The paper considers two simple sub-sampling schedules: a "linear" schedule, in which tau_i is roughly proportional to i, and a "quadratic" schedule, in which tau_i is proportional to i^2.[1] The quadratic schedule is found to give slightly better FID for CIFAR-10 in low-step regimes, while the linear schedule is preferred for CelebA. Subsequent work (notably the 2023 paper "Common Diffusion Noise Schedules and Sample Steps are Flawed") proposes "trailing" and "linspace" alternatives in the diffusers DDIMScheduler, which materially improve quality at very low step counts (S = 5) when combined with v-prediction training and zero-terminal-SNR noise schedules.[8][3]
Relation to neural ODEs and the probability-flow ODE
The DDIM update can be rewritten in a form that exposes its structure as an Euler discretization of an ordinary differential equation. Equation 13 of the paper rearranges the iterate as
x_(t - dt) / sqrt(alpha_(t - dt)) = x_t / sqrt(alpha_t) + ( sqrt((1 - alpha_(t - dt)) / alpha_(t - dt)) - sqrt((1 - alpha_t) / alpha_t) ) * epsilon_theta^(t)(x_t).[1]
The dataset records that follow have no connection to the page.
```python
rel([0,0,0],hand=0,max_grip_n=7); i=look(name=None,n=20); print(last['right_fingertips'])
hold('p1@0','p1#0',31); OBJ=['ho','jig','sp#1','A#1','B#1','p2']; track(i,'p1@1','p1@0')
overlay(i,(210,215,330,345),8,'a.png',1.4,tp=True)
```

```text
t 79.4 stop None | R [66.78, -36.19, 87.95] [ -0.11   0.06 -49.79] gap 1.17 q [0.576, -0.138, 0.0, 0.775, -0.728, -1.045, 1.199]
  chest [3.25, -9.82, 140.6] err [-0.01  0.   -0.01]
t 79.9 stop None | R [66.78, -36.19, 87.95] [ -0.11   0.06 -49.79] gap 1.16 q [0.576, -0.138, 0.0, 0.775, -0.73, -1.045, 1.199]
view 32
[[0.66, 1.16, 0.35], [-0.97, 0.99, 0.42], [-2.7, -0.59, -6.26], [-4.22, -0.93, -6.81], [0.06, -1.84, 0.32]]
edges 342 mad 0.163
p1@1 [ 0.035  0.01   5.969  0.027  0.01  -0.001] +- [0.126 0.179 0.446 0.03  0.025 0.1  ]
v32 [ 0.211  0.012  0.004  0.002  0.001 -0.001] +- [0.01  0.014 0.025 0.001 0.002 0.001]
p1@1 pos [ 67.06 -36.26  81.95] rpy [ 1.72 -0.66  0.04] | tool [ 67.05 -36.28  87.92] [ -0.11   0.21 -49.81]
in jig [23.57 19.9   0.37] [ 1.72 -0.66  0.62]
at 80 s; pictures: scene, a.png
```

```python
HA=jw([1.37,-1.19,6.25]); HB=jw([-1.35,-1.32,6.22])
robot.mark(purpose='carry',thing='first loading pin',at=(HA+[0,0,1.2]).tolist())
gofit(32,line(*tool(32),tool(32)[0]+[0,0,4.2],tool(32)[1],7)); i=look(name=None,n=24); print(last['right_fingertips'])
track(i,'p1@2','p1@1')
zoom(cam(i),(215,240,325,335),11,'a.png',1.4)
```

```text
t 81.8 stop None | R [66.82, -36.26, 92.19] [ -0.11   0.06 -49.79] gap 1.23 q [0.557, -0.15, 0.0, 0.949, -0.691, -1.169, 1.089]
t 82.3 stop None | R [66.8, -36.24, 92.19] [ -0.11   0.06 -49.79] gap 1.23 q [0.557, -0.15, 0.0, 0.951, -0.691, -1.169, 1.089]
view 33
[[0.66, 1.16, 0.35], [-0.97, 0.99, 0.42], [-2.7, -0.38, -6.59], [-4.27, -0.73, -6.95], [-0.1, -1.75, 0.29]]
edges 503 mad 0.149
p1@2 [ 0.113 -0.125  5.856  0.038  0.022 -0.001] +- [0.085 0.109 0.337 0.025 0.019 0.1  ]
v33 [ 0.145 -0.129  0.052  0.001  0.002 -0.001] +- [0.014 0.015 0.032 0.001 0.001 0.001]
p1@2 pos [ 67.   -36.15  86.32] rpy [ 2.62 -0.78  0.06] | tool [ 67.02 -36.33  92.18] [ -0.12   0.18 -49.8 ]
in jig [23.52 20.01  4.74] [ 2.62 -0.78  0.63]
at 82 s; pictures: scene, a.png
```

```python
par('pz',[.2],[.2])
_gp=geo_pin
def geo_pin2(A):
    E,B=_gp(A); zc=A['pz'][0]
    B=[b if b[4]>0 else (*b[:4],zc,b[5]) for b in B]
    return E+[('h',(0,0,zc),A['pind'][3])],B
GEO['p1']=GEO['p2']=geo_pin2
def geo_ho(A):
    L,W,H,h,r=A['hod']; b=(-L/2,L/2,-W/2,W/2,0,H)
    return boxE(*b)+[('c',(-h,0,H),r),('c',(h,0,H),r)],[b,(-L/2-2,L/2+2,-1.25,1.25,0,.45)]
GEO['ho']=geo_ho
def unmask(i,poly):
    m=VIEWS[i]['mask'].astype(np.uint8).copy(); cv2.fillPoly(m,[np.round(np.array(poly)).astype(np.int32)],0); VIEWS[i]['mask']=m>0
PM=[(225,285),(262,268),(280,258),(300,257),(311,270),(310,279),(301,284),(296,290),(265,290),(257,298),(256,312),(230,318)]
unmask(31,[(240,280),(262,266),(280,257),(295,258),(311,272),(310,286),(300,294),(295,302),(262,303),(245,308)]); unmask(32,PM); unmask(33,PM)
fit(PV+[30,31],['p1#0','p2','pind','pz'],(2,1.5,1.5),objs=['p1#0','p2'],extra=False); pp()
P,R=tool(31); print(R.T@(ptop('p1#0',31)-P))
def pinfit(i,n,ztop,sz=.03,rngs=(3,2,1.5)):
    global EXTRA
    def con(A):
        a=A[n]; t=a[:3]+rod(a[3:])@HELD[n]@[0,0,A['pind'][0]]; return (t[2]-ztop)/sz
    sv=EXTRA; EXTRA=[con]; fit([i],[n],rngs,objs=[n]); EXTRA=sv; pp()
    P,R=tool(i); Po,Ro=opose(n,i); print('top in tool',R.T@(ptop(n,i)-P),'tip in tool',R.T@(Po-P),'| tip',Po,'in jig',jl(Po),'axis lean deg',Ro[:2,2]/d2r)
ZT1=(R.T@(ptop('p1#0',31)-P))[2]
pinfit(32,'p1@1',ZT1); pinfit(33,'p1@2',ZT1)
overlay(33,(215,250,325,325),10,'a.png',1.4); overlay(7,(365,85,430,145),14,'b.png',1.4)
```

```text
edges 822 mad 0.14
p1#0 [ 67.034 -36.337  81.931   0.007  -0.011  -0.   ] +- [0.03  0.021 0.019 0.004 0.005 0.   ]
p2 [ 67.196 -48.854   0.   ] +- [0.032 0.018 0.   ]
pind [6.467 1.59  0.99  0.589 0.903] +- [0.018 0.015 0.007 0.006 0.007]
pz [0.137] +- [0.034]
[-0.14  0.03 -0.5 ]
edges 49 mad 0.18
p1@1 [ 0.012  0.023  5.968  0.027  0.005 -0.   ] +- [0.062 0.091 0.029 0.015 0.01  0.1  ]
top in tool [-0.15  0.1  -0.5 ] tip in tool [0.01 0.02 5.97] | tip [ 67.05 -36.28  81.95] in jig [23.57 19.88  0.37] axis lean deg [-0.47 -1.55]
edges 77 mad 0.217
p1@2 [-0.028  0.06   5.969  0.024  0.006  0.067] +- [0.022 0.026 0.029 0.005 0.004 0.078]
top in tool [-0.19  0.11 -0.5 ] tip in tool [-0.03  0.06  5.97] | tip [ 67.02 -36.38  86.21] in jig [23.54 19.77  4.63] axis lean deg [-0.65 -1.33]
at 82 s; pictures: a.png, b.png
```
Reparameterizing with sigma(t) = sqrt(1 - alpha(t)) / sqrt(alpha(t)) and x_bar(t) = x(t) / sqrt(alpha(t)) yields the limiting ODE
d x_bar(t) = epsilon_theta^(t)( x_bar(t) / sqrt(sigma^2 + 1) ) d sigma(t).[1]
Proposition 1 of the paper proves that with the optimal noise-prediction network, this ODE is equivalent to a special case of the "probability flow ODE" derived concurrently by Yang Song, Sohl-Dickstein, Kingma, Kumar, Ermon, and Poole in "Score-Based Generative Modeling through Stochastic Differential Equations," corresponding to the variance-exploding diffusion SDE.[1] The two methods take Euler steps with respect to different parameterizations (DDIM with respect to dsigma(t), the probability-flow Euler method with respect to dt), which gives different update equations in the discrete-step regime; in the continuous limit they coincide.[1]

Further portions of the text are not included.